Back in 2011, the Qu8ke rocket created quite a buzz with this amazing video from its flight:
One of the goals of this rocket was to win the Carmack Prize, an award for the first amateur rocket to obtains a GPS reading from over 100,000 ft. While this rocket did break the 100,000 ft mark, it unfortunately lost GPS lock during its high speed ascent. Analysis of the on board accelerometer data indicates that the rocket reached ~121,000 ft. In a previous post, we describe a method for determining the position a high altitude photograph was taken from using a set of landmarks, OpenCV, and information about the camera’s field of view. The video from the flight of the Qu8ke rocket provides an excellent opportunity to revisit this method and to confirm the accelerometer predicted elevation.
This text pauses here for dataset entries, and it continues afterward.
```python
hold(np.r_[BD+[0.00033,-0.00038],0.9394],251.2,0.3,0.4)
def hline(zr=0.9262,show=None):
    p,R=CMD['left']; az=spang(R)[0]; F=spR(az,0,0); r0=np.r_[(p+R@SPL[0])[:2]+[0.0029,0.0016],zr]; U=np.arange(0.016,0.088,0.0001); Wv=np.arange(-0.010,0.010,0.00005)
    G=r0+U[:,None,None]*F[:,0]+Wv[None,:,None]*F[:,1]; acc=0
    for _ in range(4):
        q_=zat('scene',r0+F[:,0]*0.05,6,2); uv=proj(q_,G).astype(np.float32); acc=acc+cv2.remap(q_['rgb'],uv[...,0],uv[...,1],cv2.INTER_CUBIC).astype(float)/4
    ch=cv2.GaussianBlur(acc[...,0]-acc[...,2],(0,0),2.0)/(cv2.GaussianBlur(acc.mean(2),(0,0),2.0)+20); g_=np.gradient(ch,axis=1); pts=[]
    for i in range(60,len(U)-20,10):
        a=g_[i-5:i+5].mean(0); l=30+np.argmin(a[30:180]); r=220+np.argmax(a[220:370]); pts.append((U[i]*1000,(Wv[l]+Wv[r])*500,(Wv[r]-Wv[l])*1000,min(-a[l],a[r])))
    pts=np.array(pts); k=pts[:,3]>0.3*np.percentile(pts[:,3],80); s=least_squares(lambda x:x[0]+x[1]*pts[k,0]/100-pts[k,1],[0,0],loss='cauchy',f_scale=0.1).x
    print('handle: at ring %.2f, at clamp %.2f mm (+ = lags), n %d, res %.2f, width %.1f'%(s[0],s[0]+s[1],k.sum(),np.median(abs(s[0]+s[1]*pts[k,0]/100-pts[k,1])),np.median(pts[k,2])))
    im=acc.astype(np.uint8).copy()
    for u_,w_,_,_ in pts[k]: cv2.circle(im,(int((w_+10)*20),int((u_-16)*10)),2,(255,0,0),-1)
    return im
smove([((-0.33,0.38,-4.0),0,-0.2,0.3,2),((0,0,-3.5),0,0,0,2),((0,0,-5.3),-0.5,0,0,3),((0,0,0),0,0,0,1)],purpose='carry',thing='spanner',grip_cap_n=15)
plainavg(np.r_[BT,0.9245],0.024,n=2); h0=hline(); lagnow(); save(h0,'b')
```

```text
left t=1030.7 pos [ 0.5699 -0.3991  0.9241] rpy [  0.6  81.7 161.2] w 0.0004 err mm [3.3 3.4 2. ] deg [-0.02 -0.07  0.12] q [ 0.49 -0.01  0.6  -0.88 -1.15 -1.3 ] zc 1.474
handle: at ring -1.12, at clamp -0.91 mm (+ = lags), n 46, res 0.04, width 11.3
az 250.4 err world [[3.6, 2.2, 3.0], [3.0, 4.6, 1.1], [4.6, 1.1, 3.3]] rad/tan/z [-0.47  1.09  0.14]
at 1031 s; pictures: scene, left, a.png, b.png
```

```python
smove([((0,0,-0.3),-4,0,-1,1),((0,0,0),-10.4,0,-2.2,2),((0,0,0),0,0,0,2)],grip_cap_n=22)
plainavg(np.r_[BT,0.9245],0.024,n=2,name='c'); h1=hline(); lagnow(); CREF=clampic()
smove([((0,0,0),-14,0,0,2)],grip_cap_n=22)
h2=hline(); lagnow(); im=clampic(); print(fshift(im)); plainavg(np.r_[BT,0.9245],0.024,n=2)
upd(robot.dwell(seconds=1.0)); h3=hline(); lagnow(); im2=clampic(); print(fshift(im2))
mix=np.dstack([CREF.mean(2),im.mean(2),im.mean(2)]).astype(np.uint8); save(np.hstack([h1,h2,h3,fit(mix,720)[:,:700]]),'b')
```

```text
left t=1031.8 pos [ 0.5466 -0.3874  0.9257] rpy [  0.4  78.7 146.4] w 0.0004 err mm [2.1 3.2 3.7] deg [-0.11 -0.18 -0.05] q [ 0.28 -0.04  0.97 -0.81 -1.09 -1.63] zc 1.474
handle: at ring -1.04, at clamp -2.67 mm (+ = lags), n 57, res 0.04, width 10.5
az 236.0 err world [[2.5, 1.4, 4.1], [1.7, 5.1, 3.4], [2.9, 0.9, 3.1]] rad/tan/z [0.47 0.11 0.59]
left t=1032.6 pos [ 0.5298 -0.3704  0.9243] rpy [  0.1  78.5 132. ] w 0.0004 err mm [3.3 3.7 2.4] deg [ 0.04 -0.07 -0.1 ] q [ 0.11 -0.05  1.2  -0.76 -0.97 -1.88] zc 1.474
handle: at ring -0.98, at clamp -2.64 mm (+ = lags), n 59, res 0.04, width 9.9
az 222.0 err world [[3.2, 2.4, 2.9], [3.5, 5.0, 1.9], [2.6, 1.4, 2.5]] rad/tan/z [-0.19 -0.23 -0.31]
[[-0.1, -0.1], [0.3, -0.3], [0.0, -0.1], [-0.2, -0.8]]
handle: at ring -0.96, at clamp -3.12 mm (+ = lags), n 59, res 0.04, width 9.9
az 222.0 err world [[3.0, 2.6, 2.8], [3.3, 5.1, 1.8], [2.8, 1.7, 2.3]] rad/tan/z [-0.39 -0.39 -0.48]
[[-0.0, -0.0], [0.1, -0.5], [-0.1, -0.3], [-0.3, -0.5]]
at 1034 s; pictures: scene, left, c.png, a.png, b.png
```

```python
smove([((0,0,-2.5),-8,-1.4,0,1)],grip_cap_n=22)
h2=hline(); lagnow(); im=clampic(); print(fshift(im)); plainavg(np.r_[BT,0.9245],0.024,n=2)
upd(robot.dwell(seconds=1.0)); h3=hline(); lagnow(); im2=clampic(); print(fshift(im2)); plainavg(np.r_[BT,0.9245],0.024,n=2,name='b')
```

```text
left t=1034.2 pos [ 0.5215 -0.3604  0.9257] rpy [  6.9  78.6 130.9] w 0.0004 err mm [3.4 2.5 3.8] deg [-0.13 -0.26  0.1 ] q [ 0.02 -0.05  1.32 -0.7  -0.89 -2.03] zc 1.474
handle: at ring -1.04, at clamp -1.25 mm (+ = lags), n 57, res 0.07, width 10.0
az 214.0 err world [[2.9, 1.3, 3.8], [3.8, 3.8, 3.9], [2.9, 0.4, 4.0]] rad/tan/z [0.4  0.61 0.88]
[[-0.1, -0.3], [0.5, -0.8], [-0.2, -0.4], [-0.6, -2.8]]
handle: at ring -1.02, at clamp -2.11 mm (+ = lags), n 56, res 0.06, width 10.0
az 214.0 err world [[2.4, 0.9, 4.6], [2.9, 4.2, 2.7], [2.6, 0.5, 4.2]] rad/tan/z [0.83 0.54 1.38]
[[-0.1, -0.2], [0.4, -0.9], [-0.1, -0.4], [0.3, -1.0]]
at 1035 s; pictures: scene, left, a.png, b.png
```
Step 1: Find the GoPro camera parameters
The Qu8ke rocket carried a GoPro camera, which recorded video of the flight in 1080p. To analyze this video with OpenCV, we first needed to find the camera matrix, which contains information about the field of view and radial distortion (fisheye) of the lens. Following OpenCv’s method for finding the camera matrix from a set of pictures with a known geometry (we used a chess board), we found that it was difficult to obtain a matrix that could reliably undistort an entire image taken by a GoPro. This may be due to the fact that OpenCV only uses three radial distortion coefficients, which are unable to fully describe the distortion in the image resulting from the 170 degree field of view lens. Despite this, the camera matrix is able to accurately describe mapping between points near the center of the image, as shown below. We avoided this issue by only picking landmarks not close to the edges/corners of the image.
Step 2: Extract a series of stills from Youtube video
ffmpef -ss 100 -i qu8ke.mp4 -r 1 -qscale:v 2 %05.jpg
extracts relatively high quality jpegs from the movie every 1 s, starting 100 s into the video. ImageMagick’s convert tool was used to rotate, crop, and resize batches of images.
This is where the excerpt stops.